Będąc w książkowym świecie obserwuję różnego rodzaju powroty do danego typu literatury. Dla przykładu dużą popularnością cieszy się wspomniana już seria „Tikn” Bractwo Trojka. Małe książeczki po pięć złotych, które prezentują trudne teksty. Jeśli komuś nie przypadnie do gustu to co najwyżej straci piwo w knajpie. Poza tym książki budują zaplecze danego podejścia do świata, danej idei, dla nas są próbą tworzenia oporu.

Co do czytania polecasz na ten moment?

„Pomoc wzajemną” Piotra Kropotkina, gdzie opór jest ściśle powiązany z pomocą. Widać, że w historii człowieka, historii ludzkości nie było momentu bez oporu. Wnioskiem wspomnianej książki jest to, że dzięki wzajemnej pomocy i czymś, co nazywa „towarzyskością”, ludzie, ale także i zwierzęta mogły przetrwać wiele niebezpieczeństw, mogły dotrwać do tego momentu w dziejach.

Kończąc, jakie macie plany na kolejne publikacje w wydawnictwie?

Chciałbym opublikować poradnik w czasach kryzysu, nie tylko pandemii, ale kryzysu w ogóle.
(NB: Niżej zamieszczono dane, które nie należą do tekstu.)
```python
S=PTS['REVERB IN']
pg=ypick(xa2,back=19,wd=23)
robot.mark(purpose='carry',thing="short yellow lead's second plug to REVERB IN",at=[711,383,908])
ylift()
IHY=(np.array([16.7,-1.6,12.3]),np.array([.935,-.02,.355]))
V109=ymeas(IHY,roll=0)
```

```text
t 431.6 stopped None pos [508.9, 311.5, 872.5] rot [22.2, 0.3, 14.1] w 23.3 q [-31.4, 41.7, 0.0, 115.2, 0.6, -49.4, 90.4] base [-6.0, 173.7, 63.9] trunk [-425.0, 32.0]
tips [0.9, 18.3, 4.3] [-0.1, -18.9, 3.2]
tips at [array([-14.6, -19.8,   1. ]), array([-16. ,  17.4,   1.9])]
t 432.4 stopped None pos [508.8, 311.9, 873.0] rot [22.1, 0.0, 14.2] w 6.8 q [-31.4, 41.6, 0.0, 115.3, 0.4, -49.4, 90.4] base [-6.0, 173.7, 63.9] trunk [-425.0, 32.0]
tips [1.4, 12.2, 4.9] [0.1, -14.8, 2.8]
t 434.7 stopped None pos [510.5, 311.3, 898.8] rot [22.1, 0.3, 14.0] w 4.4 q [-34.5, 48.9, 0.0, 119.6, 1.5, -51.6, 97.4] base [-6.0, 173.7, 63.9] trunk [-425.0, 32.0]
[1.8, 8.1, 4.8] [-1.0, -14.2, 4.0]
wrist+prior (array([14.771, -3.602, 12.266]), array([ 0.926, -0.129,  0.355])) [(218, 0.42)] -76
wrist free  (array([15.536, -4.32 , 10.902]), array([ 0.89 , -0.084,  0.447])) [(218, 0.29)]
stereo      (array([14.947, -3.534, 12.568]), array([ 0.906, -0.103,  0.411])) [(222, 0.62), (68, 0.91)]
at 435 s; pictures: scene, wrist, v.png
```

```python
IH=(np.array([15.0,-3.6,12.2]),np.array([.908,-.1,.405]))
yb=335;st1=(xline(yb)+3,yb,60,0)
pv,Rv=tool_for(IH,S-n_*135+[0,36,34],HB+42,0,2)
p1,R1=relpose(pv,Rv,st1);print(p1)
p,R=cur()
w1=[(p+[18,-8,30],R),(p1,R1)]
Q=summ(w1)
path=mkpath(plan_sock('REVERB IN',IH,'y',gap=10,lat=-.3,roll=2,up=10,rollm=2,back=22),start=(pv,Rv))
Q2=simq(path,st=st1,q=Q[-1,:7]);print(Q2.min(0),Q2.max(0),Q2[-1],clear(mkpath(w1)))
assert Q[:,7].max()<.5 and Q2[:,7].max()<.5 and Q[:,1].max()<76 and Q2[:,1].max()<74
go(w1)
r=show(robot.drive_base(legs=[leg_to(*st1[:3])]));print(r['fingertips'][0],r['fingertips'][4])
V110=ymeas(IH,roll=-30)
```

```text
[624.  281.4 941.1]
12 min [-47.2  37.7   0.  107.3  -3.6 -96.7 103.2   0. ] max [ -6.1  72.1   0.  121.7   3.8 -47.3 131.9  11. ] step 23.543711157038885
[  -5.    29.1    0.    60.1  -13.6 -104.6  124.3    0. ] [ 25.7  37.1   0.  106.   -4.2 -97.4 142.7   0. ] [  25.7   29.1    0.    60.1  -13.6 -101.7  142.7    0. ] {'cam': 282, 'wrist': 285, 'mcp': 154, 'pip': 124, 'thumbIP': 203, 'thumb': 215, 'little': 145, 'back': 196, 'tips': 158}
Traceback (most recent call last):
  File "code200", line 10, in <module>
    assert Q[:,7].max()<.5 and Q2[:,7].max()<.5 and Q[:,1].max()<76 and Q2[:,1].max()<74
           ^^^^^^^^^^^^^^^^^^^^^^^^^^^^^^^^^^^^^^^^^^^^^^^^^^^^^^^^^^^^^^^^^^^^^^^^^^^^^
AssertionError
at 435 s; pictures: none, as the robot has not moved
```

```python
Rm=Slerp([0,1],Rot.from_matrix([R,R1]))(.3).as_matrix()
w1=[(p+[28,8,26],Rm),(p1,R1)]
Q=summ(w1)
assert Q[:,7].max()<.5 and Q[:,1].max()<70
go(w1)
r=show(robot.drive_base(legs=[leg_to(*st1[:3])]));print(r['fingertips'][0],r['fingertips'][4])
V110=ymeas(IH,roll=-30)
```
Nasz znajomy lekarz anarchista chciałby napisać szerszą analizę kryzysu w służbie zdrowia. Interesuje nas ten rodzaj załamania. Zresztą, niedługo o tym usłyszycie. Oprócz tego planujemy wydać zbeletryzowaną pracę doktorską na temat pewnej metody partycypacyjnej w architekturze i planowaniu przestrzennym. To jest metoda Waltera Segala, którą w gazecie A-Tak opisywał autor pracy doktorskiej. Mamy także w planach wydać jedną z prac Davida Greabera.

Co byś polecił do przeczytania?

Fajnie jakby ludzie czytali „Pomoc wzajemna” Kropotkina. Wnioskiem tej książki jest to, że dzięki pomocy wzajemnej i czymś, co  nazywał „towarzyskością” cywilizacja – ludzie, ale taż zwierzęta mogły przetrwać wiele niebezpieczeństw i zagrożeń i że dotrwaliśmy do tych czasów. Teraz zaczynamy mieć problem ekologiczny i a propos będziemy wydawali książki i materiały ekologiczne, żeby wzmocnić i wzbogacić ruch ekologiczny i ruch klimatyczny, szczególnie jego zielono-anarchistyczną twarz i krytykę. Przygotowujemy broszurę na początek a później to będzie podręcznik  do akcji bezpośrednich. Chcemy opowiadać historie, które pewnie nigdy by nie były opowiedziane prze renomowane  wydawnictwa czy renomowane instytuty czy takie, których nie usłyszysz w szkole. Historię oporu, która zawsze była, historię samoorganizacji i pomocy wzajemnej. I to jest nasz dewiza.